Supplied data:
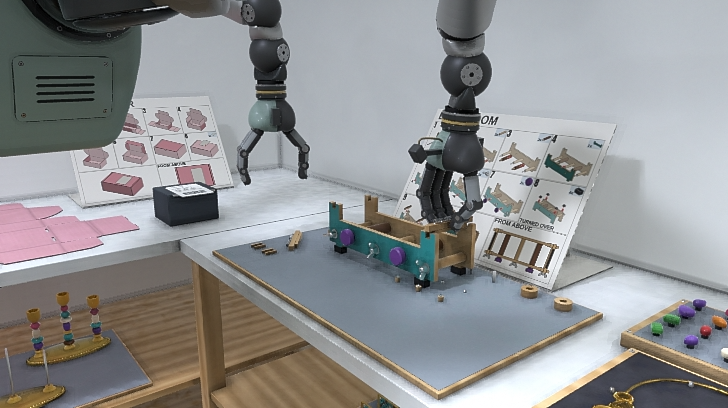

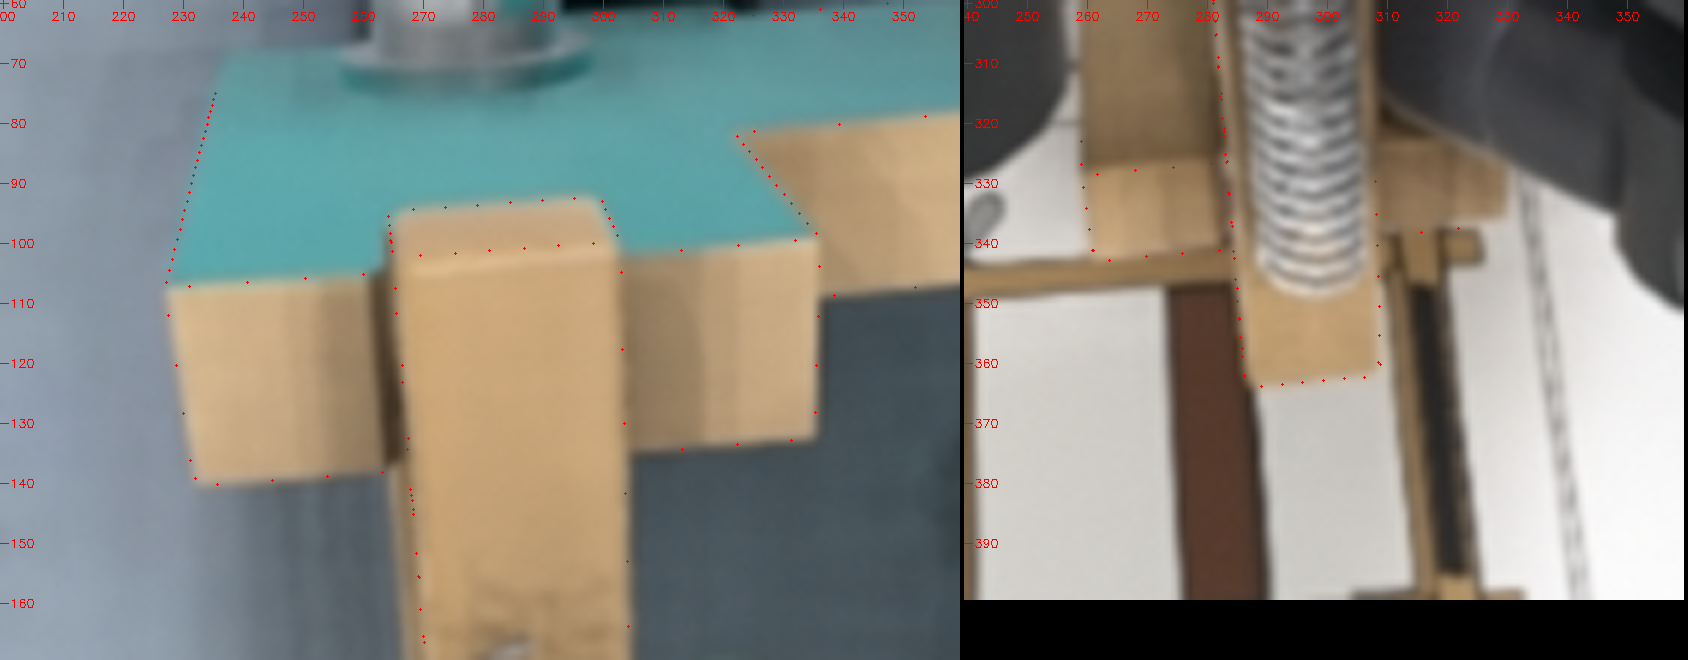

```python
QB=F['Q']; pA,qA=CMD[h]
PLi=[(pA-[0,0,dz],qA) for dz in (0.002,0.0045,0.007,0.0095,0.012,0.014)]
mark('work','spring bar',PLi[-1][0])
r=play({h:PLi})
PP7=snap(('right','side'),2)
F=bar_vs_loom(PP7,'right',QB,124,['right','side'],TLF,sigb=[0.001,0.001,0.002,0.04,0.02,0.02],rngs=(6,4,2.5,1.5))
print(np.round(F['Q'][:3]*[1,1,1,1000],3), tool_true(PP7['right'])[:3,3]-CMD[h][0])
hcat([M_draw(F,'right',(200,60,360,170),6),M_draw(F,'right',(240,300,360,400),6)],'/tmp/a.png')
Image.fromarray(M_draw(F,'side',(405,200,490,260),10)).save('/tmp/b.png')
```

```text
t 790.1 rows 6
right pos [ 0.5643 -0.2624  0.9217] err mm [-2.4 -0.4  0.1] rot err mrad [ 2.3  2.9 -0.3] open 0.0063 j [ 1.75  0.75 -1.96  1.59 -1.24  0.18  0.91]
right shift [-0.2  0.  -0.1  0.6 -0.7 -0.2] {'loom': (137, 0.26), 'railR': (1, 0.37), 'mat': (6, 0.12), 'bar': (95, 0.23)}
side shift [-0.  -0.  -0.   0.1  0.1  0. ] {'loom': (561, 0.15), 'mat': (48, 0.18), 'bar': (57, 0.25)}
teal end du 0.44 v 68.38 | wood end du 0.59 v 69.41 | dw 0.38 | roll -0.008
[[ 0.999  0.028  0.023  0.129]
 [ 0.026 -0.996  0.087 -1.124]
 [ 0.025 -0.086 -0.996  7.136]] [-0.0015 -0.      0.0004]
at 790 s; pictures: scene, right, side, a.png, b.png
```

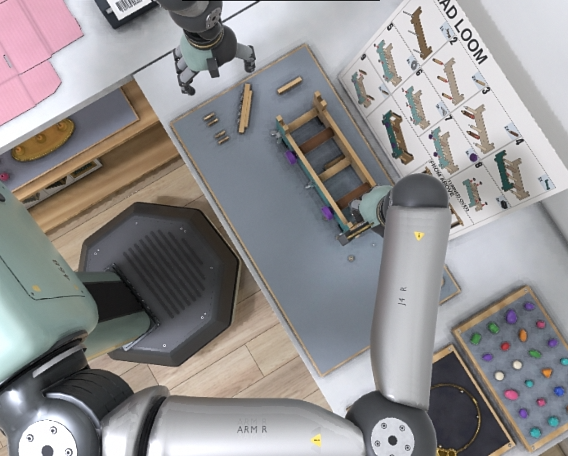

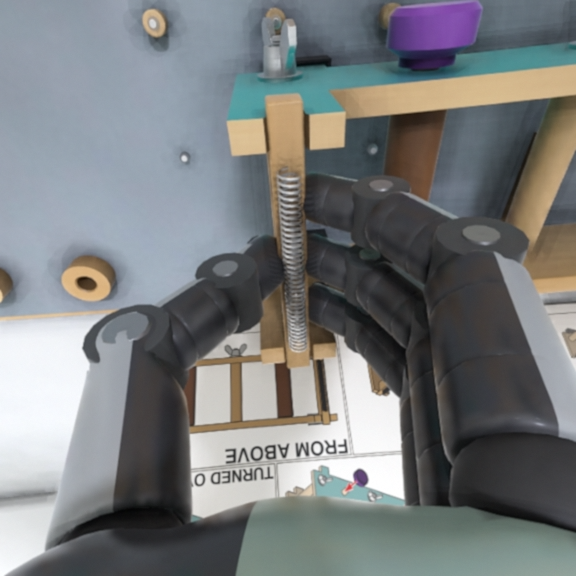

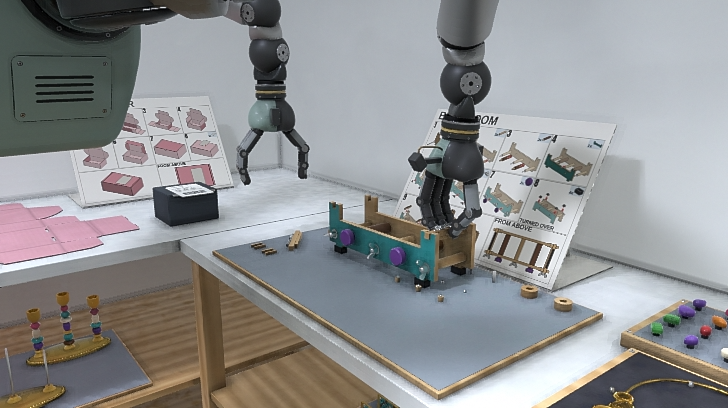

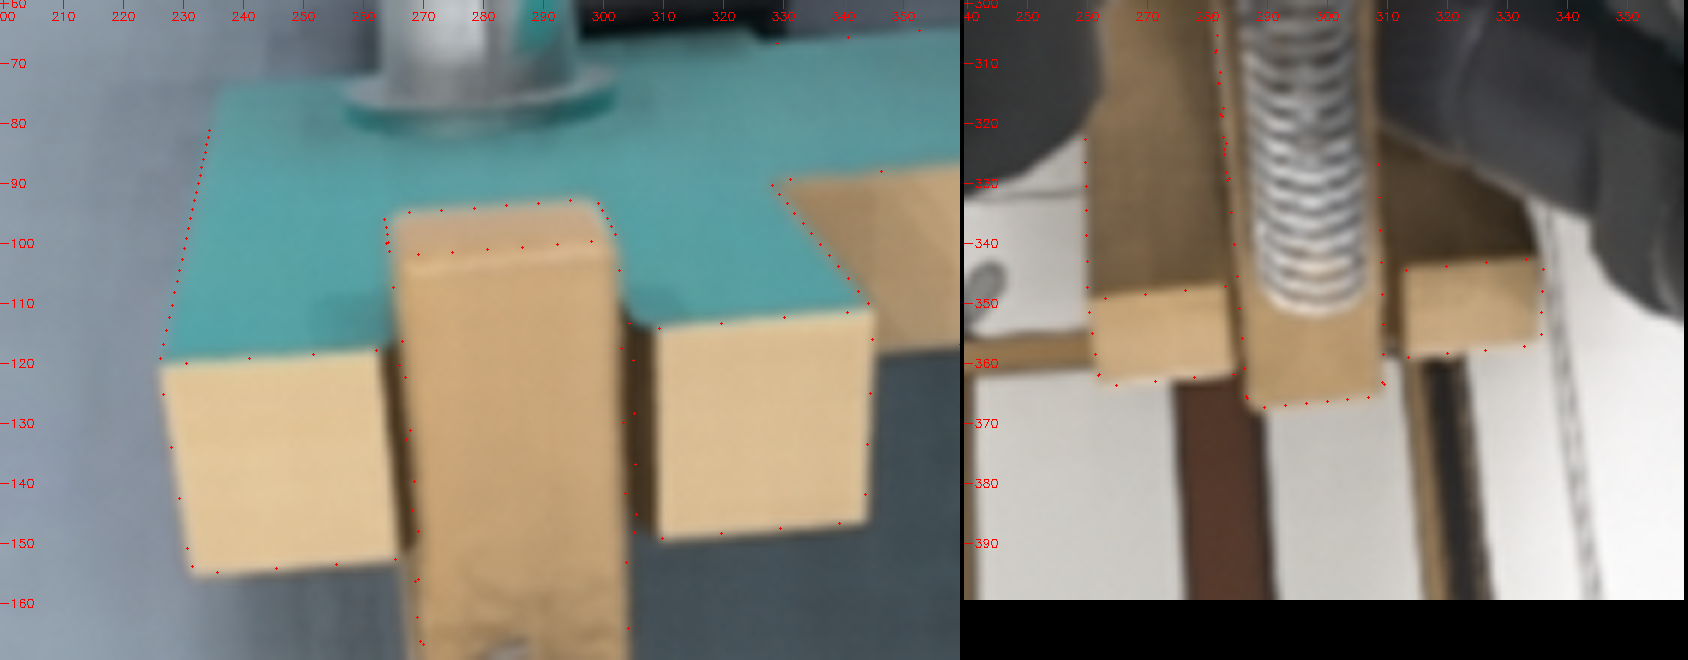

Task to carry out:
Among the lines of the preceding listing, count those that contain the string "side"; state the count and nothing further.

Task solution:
5